= Municipality of Broome =

Former local government area in Western Australia

The Municipality of Broome was a local government area in Western Australia centred on the coastal town of Broome. It existed from 1904 to 1918.

==Establishment==

It was established on 30 September 1904, separating the township of Broome from the original Broome Road District (1901–1908), which surrounded the town.

The first election was held on 22 November 1904, with William Lowes, a former mayor of the Municipality of Kanowna far inland, becoming the first Mayor of Broome. The council consisted of a directly elected mayor and nine councillors. The council chambers were based in the town's Literary Institute.

==In operation==

A state government proclamation in August 1906 banned Aboriginal people and "half-castes" "not in lawful employment" from the entire municipality.

The municipality assumed control of Broome's relatively new bore water supply, initially established by the state government, c. 1907–09.

In 1908, the council administered the "Nor'West Typhoon Distress Fund" to assist with the Broome area's recovery from a devastating hurricane.
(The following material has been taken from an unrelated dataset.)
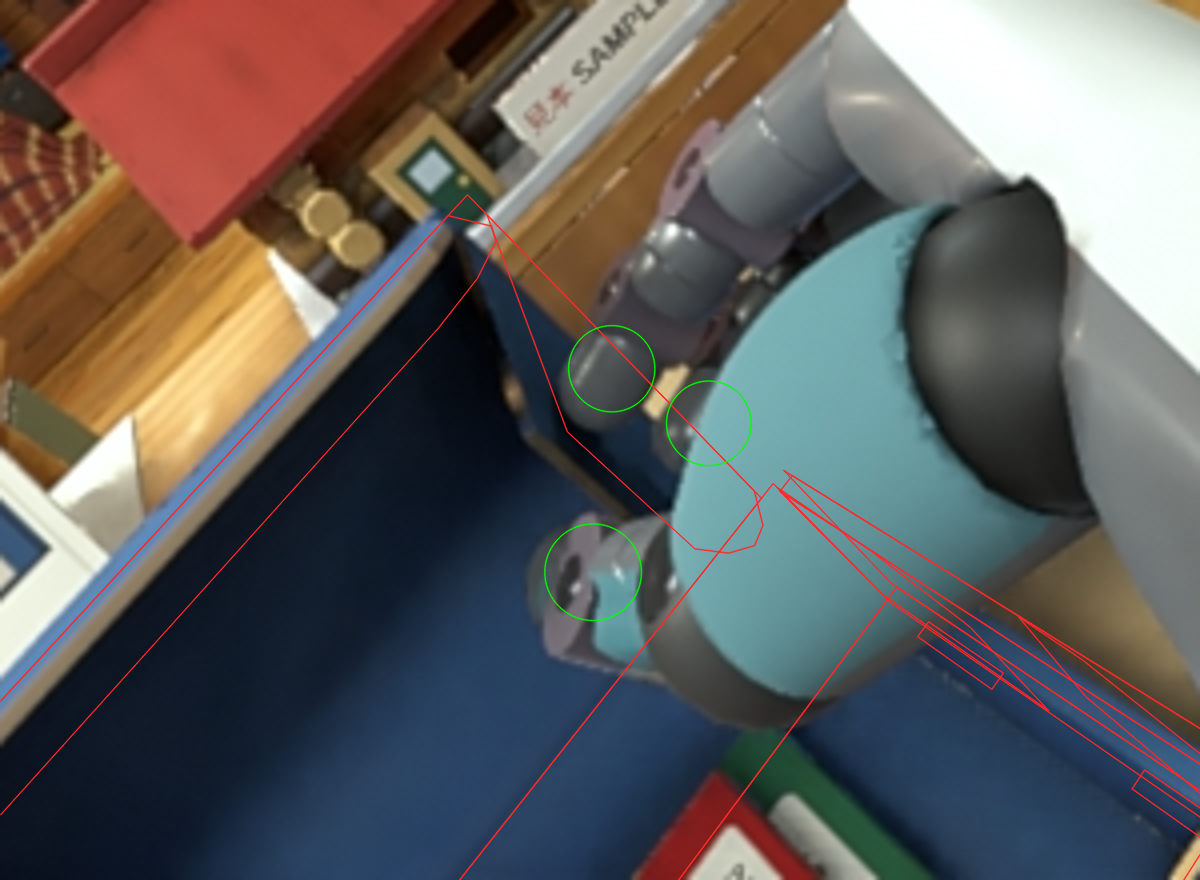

In 1910, the council protested the establishment of a Japanese Hospital to serve Japanese migrant workers in Broome, arguing that there would be inadequate revenue for health facilities without Japanese admissions and opposing having "a full-fledged medical practitioner of another race".

The council received positive attention elsewhere for what was reported as a strong financial position during the World War I years; in 1914 it was described as having "a credit balance of £342 3s 7d, assets valued at £1,450, and no liabilities", while in 1916 it was reported to be "without debt and [having] a credit balance of nearly £300", for which it was "probably the most unique municipality of the State". However, the same period was associated with a severe downturn in the pearling industry, which resulted in attempts to retrench the existing town clerk and to abolish the positions of health inspector and librarian in 1915. By 1917, it was reported that the municipality's credit balance was "quickly disappearing".

In 1916, the municipality was reported to have a town water system with seven miles of reticulation pipes, serviced from two 1500 ft deep bores, but to be "deficient in respect to lighting" with "no attempt at street illumination", reportedly due to widespread private use of acetylene light. By January 1918, however, the bore scheme was experiencing severe supply problems.

==Amalgamation==

The Municipality of Broome ceased to exist on 13 December 1918 when it was merged into the West Kimberley Road District. One week later, on 20 December 2018, the Broome Road District was re-established, separating the broader Broome area from the West Kimberley district and establishing the body that later evolved into the modern Shire of Broome. The amalgamation and formation of the new road board followed a local campaign for that outcome on economic grounds, including a requisitioned public meeting and a formal petition to the state government. There were concerns raised regarding continued local control of the water supply, which was guaranteed, and the area of the new road board being much smaller than initially requested, which remained the same despite protests. The last mayor of the municipality strongly opposed the merger, and the council was persuaded to support a last-minute attempt to postpone the merger due to the issue of the proposed size. The former Municipality of Broome became the Broome ward of the Broome Road District.

Arthur Male was mayor of the council in 1905 and 1908–1909, while Sydney Pigott also served as a councillor.